Tight race, distrust and security

The runoff set up a straight left-right choice, with The Guardian describing it as a contest between Keiko Fujimori and Roberto Sánchez amid rising crime, chronic political instability, corruption scandals and voter apathy.

The Guardian said pollsters predicted an extremely tight vote with Sánchez on 43.8% and Fujimori on 43.2%, according to an Ipsos poll published on Thursday.

Image from AP News
AP NewsAP News

DW quoted Santiago Pedraglio, a sociologist and professor at Lima’s Pontifical Catholic University, saying, "Politicians have lost a lot of credibility, and very few people trust them any more," and it added that if voting weren’t mandatory, abstention would be higher.

Al Jazeera said voter disillusionment followed logistical issues and a lengthy vote count challenged trust in the process during the first round, and it quoted voter Evelyn Pazos saying, "I hope the entire process is carried out transparently, that the people’s vote is respected."

What the winner inherits

Beyond the vote count, the sources framed the stakes around Peru’s security and institutional stability, with France 24 saying the winner will replace interim president Jose Maria Balcazar from July 28.

Nine presidents in 10 years — the figure speaks volumes about the current state of Peruvian politics

DWDW

France 24 reported that extortion complaints spiked ninefold in five years and that Fujimori proposed a hard-line approach including militarizing prisons and troubled areas and expelling migrants to eliminate "social scourge" with the "same force," she says was used by her father in the 1990s.

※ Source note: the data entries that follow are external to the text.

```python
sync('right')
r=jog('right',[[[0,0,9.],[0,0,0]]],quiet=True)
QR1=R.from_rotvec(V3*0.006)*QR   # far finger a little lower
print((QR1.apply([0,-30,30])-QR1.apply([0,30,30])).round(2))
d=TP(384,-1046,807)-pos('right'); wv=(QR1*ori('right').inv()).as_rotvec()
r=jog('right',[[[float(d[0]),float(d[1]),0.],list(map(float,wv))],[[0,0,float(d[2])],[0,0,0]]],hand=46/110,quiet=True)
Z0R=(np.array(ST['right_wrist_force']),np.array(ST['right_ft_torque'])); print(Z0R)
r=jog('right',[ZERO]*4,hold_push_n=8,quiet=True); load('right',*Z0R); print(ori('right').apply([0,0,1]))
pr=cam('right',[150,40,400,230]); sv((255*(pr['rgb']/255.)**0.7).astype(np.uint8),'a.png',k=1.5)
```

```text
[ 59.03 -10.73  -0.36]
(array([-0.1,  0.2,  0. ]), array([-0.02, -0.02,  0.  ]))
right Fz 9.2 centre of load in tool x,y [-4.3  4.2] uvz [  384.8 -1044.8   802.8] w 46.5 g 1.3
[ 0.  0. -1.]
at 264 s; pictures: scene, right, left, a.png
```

The Guardian said the winner would face a fragmented Congress and a restored Senate, while DW warned that the central question is whether Peru can break out of the cycle of political crises that has characterized its past decade.

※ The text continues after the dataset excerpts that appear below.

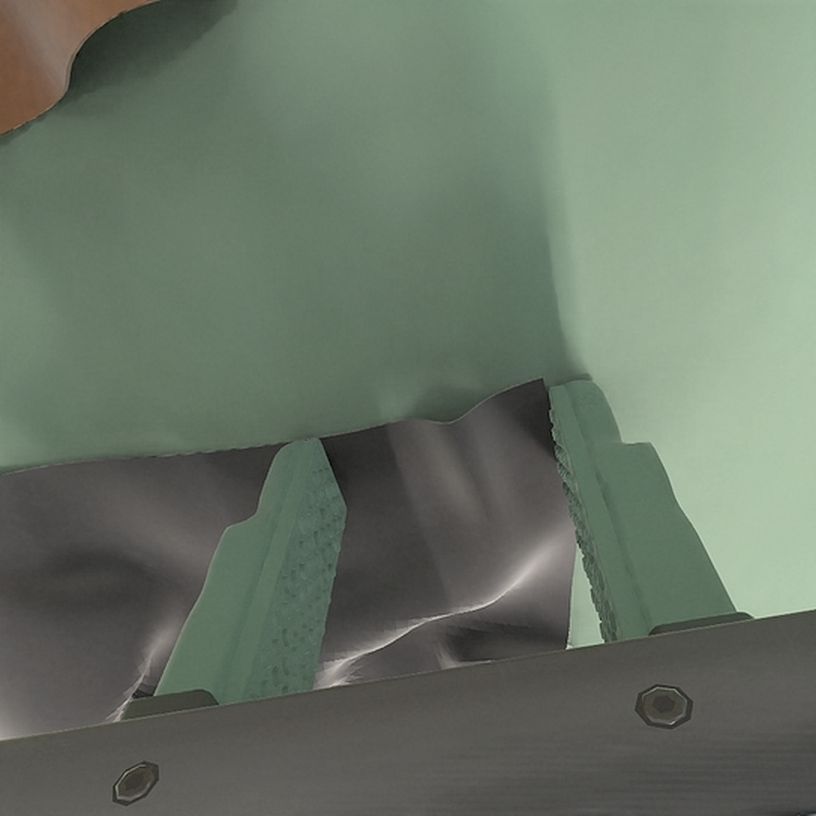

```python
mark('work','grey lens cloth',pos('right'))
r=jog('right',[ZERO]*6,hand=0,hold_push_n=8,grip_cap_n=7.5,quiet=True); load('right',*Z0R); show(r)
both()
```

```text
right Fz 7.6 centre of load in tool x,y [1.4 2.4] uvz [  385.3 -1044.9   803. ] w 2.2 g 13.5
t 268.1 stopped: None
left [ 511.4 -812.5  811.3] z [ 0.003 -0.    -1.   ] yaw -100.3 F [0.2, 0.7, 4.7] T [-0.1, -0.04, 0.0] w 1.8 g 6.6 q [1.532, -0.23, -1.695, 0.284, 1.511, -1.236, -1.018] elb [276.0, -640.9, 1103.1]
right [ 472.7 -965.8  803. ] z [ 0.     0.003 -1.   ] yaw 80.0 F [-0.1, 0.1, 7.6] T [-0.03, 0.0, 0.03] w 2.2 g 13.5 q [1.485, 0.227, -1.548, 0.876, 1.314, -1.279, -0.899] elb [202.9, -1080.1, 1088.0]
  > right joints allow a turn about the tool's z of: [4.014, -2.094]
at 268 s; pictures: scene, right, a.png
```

NPR said the runoff would be the fourth in a row for Keiko Fujimori, after narrowly losing in 2011, 2016 and 2021, and it quoted political scientist Paula Távara predicting, "If she wins, there will be performative moderation. There will be this discourse about dialogue and democracy, but the reality will be that she will have her hands on the levers of power and will use them in an authoritarian way,"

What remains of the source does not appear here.